El pensamiento de Adela Cortina resulta aquí esencial. Su ética mínima nos recuerda que el diálogo solo es posible si existen mínimos de justicia compartidos: reglas que protejan la verdad y la dignidad sin imponer un credo. “Sólo se considerarán normas justas —escribe Cortina— las queridas por los afectados tras un diálogo en condiciones de simetría”. Esta frase podría ser el lema de toda comunicación democrática: que nadie quede sin voz, que nadie sea tratado como medio, que la razón y la cordialidad sean inseparables. Cortina habla de una “razón cordial”, una razón que argumenta, pero también comprende. Sin esa razón, la comunicación se convierte en combate y la verdad en botín.
Frente a la lógica del impacto, la ética propone la lógica del sentido. No se trata de hablar menos, sino de hablar mejor; no de callar, sino de cuidar. Cuidar la palabra como se cuida un jardín: evitando que la maleza del odio y la desinformación asfixie la vida común. La verdad no necesita trompetas, pero sí cuidados. Pensar, cuidar, comprobar: tres verbos humildes que podrían regenerar el espacio público si los tomáramos en serio. Pensar para distinguir hechos de opiniones; cuidar para evitar el daño gratuito; comprobar para no propagar falsedades.

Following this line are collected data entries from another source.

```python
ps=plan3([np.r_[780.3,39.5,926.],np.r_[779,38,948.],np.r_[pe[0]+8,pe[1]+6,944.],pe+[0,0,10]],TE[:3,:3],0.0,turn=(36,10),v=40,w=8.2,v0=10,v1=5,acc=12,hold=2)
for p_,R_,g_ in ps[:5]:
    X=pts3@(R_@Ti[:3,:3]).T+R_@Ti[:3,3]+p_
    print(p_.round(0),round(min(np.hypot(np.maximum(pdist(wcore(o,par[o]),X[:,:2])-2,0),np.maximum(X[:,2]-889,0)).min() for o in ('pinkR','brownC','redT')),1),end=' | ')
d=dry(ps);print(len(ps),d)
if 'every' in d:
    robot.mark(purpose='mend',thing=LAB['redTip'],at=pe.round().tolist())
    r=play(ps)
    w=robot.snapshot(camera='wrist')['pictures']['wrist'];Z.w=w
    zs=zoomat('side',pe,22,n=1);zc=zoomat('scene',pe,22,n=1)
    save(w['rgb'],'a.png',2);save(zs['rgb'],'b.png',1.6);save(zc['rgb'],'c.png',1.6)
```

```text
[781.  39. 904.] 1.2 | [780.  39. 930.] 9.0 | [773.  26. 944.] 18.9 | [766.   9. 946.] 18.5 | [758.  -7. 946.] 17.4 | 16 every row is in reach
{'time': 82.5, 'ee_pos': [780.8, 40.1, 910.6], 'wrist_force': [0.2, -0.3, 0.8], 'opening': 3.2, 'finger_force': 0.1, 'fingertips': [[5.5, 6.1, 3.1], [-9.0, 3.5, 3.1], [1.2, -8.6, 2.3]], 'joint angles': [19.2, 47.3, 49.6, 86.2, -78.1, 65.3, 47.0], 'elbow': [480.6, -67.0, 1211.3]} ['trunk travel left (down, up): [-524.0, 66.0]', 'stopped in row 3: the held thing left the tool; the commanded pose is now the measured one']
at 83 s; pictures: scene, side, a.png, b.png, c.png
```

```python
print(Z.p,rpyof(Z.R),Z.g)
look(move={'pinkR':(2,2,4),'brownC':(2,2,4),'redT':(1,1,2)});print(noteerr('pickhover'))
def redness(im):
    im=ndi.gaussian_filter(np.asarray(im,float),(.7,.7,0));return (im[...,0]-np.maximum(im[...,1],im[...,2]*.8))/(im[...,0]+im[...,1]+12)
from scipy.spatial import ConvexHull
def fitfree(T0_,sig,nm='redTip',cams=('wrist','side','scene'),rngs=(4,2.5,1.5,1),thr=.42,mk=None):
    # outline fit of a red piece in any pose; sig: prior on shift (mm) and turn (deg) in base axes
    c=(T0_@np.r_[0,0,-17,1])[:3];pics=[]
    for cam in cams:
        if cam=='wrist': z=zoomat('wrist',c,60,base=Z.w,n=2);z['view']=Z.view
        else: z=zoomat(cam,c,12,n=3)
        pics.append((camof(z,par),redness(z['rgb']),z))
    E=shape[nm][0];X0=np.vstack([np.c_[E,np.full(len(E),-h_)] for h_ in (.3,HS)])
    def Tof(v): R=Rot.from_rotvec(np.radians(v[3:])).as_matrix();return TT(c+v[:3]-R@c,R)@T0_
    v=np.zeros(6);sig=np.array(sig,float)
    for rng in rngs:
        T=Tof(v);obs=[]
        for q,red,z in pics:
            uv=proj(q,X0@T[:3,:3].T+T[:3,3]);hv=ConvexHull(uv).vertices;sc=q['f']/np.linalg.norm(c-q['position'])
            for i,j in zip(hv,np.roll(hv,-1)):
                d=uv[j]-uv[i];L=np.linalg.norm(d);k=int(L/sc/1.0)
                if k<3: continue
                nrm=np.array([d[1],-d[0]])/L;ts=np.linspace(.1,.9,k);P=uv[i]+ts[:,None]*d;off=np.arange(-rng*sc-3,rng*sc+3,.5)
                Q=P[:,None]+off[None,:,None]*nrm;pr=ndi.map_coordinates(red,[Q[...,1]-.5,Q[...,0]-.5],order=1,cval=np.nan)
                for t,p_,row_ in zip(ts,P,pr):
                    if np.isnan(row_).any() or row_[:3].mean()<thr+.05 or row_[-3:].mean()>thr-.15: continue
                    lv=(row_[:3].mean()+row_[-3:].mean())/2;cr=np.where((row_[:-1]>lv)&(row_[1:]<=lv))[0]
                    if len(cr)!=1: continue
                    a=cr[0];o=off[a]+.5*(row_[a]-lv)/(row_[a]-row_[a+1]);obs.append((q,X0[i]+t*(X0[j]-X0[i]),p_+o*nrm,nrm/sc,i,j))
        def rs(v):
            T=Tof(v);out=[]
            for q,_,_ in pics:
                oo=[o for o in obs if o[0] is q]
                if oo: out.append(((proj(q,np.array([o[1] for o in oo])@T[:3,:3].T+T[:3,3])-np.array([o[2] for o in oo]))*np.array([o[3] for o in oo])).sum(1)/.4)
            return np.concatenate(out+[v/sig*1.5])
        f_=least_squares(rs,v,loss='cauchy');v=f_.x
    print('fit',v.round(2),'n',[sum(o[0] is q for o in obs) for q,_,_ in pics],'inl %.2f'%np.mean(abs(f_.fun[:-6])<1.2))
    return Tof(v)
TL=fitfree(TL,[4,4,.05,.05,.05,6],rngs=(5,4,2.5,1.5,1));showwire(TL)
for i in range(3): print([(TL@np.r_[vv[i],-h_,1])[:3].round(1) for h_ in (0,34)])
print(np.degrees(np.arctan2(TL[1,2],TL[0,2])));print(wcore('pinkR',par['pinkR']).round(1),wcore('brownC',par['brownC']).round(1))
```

Como escribió Antonio Machado, “se miente más de la cuenta por falta de fantasía: también la verdad se inventa”. Inventarla bien —con rigor, con compasión, con coraje— es el trabajo ético que nos toca en esta época de ruido. Porque al final, ética, comunicación y verdad no son tres disciplinas separadas, sino tres nombres de una misma tarea: sostener, palabra a palabra, la posibilidad de seguir confiando los unos en los otros. Esa confianza es la raíz de toda comunidad. Si la cuidamos, quizá el mundo, incluso en su caos, vuelva a hablarnos con claridad.